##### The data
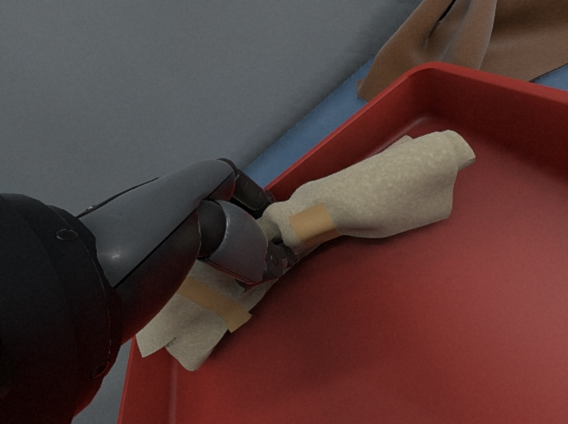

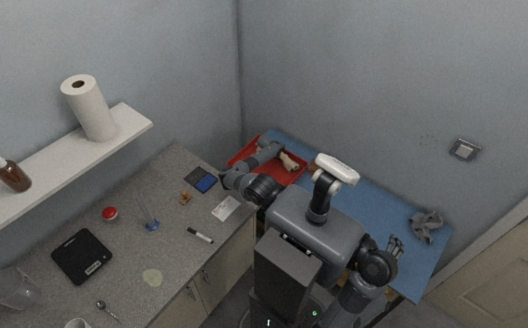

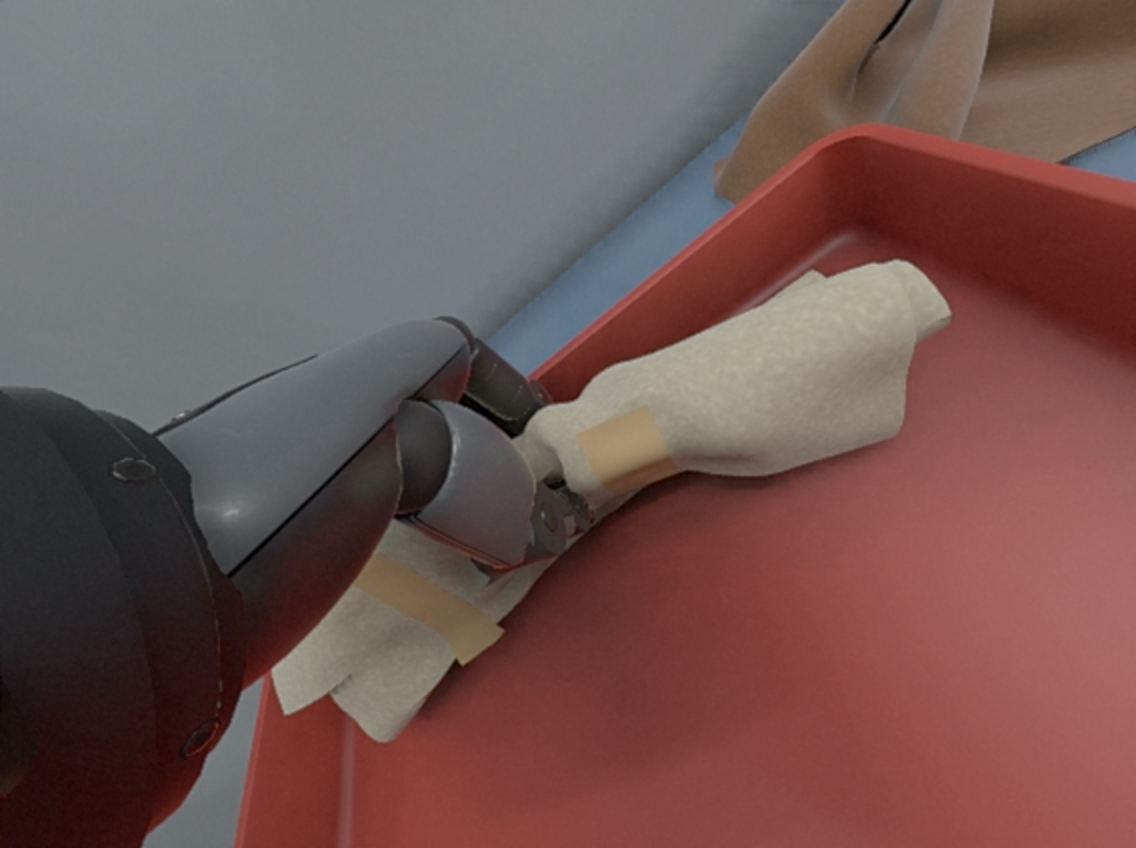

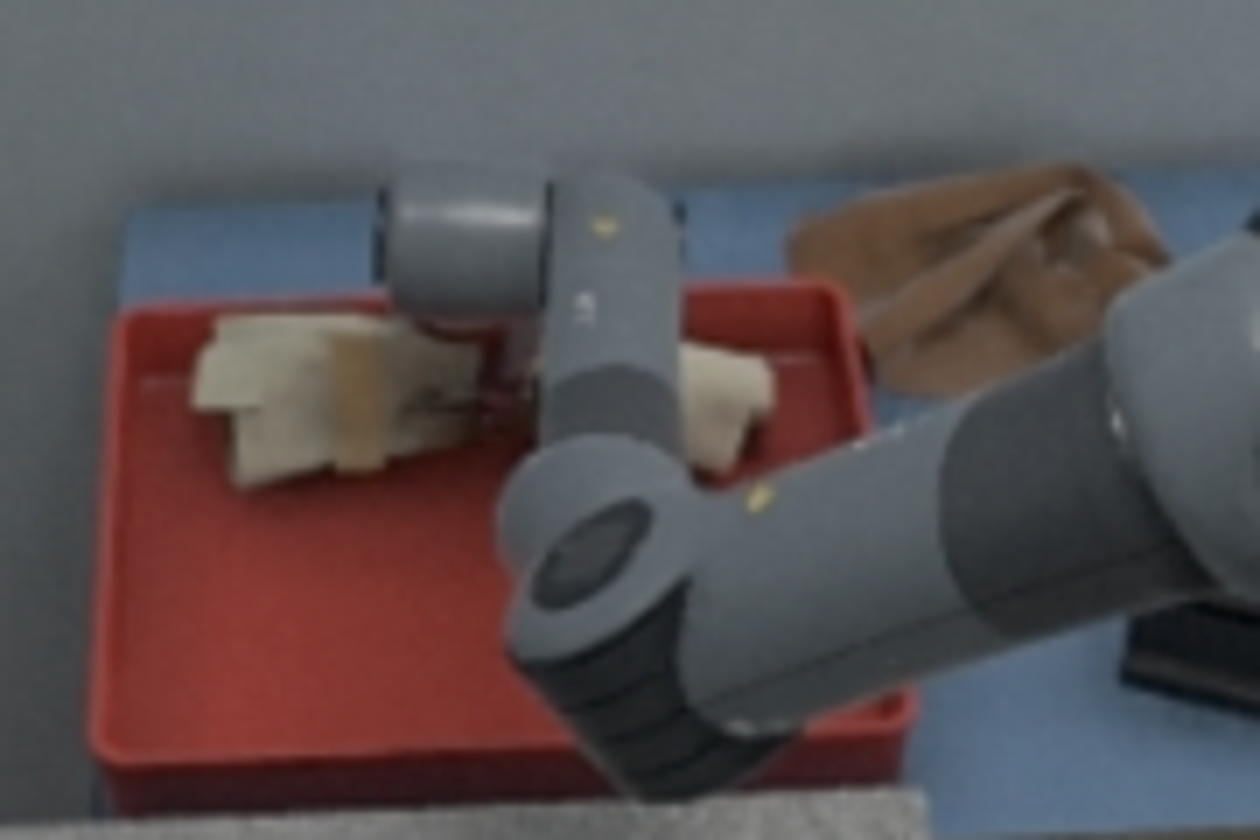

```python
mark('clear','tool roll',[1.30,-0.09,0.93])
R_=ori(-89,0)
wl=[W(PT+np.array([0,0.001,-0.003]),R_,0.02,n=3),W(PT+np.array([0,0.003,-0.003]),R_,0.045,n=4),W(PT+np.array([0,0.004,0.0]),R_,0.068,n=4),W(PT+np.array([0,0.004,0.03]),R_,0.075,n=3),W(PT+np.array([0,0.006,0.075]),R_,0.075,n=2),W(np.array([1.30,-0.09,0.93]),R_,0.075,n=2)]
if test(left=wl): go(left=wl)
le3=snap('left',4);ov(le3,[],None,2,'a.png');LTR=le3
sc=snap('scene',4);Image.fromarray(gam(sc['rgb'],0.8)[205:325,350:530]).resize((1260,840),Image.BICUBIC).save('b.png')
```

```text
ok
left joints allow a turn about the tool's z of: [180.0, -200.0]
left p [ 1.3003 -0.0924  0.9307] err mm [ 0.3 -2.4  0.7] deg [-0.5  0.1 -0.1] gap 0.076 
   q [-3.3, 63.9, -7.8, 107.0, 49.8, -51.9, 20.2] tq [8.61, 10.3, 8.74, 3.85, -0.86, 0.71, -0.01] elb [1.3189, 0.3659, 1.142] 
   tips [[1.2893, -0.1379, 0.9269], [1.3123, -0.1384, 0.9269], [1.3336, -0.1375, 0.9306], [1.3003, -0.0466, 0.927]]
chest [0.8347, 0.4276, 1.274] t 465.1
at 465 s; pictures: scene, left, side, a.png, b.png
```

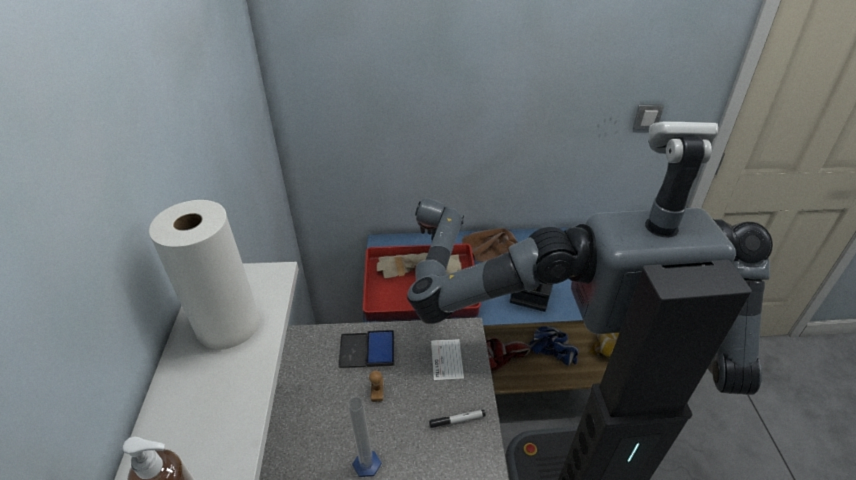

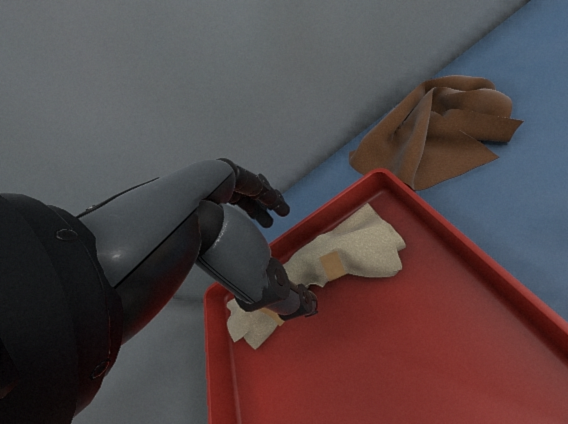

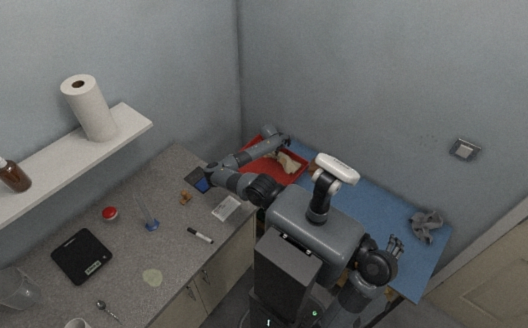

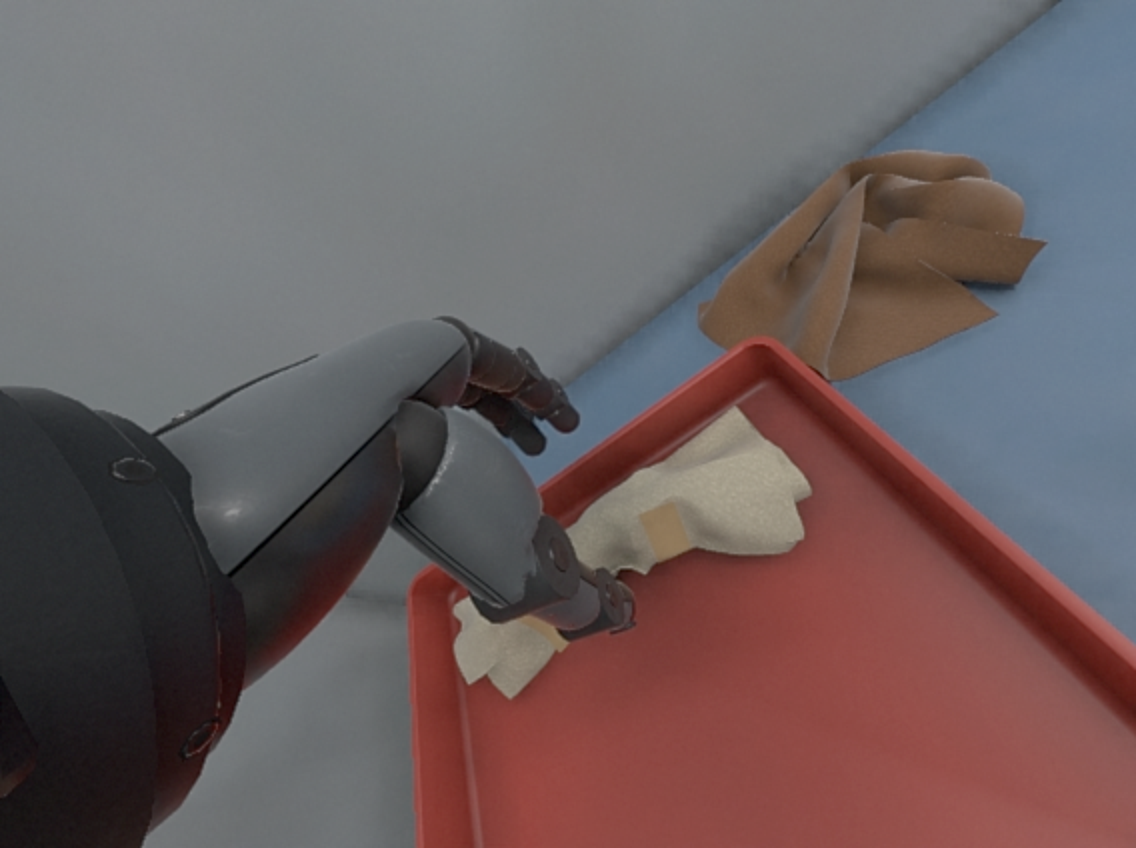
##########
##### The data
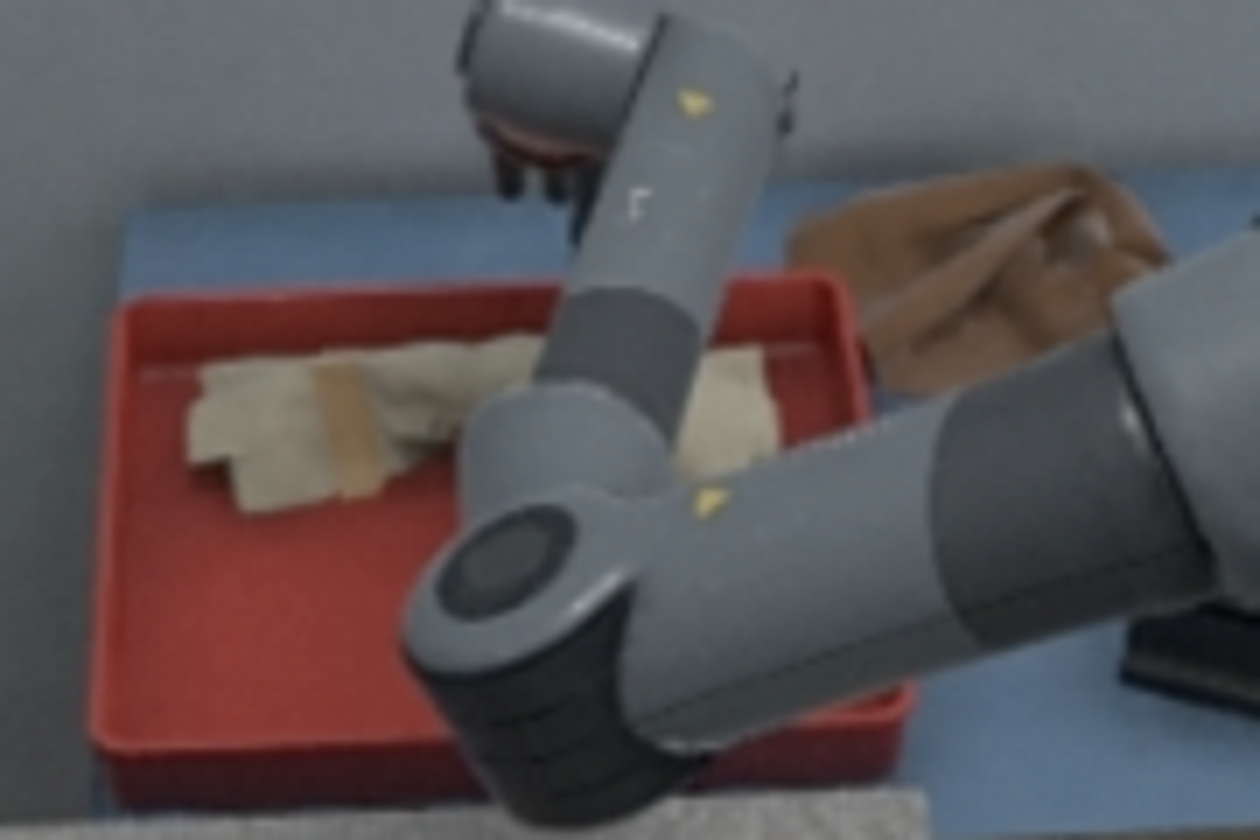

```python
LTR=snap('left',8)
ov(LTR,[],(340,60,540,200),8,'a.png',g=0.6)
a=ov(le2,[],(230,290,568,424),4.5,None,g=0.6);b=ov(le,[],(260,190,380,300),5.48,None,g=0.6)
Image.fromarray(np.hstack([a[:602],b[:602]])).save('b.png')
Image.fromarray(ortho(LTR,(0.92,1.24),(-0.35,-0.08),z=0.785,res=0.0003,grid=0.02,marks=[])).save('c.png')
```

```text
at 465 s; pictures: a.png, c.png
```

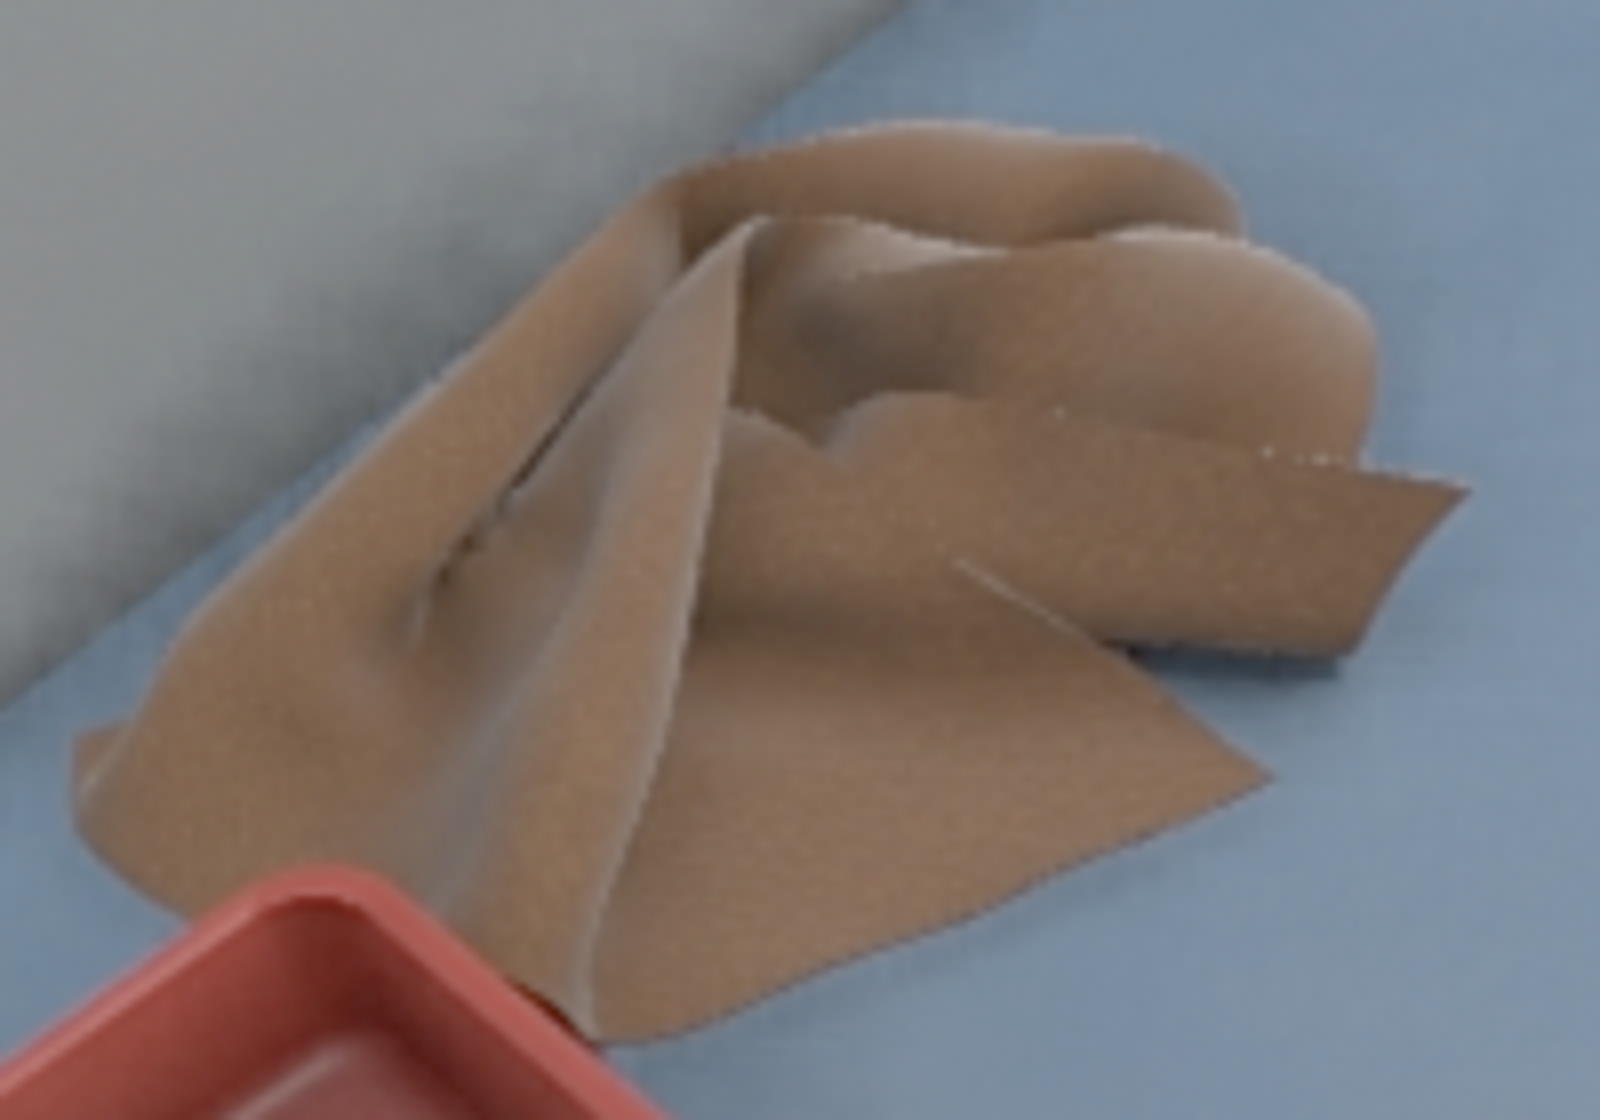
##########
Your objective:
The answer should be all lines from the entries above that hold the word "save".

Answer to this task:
sc=snap('scene',4);Image.fromarray(gam(sc['rgb'],0.8)[205:325,350:530]).resize((1260,840),Image.BICUBIC).save('b.png')
Image.fromarray(np.hstack([a[:602],b[:602]])).save('b.png')
Image.fromarray(ortho(LTR,(0.92,1.24),(-0.35,-0.08),z=0.785,res=0.0003,grid=0.02,marks=[])).save('c.png')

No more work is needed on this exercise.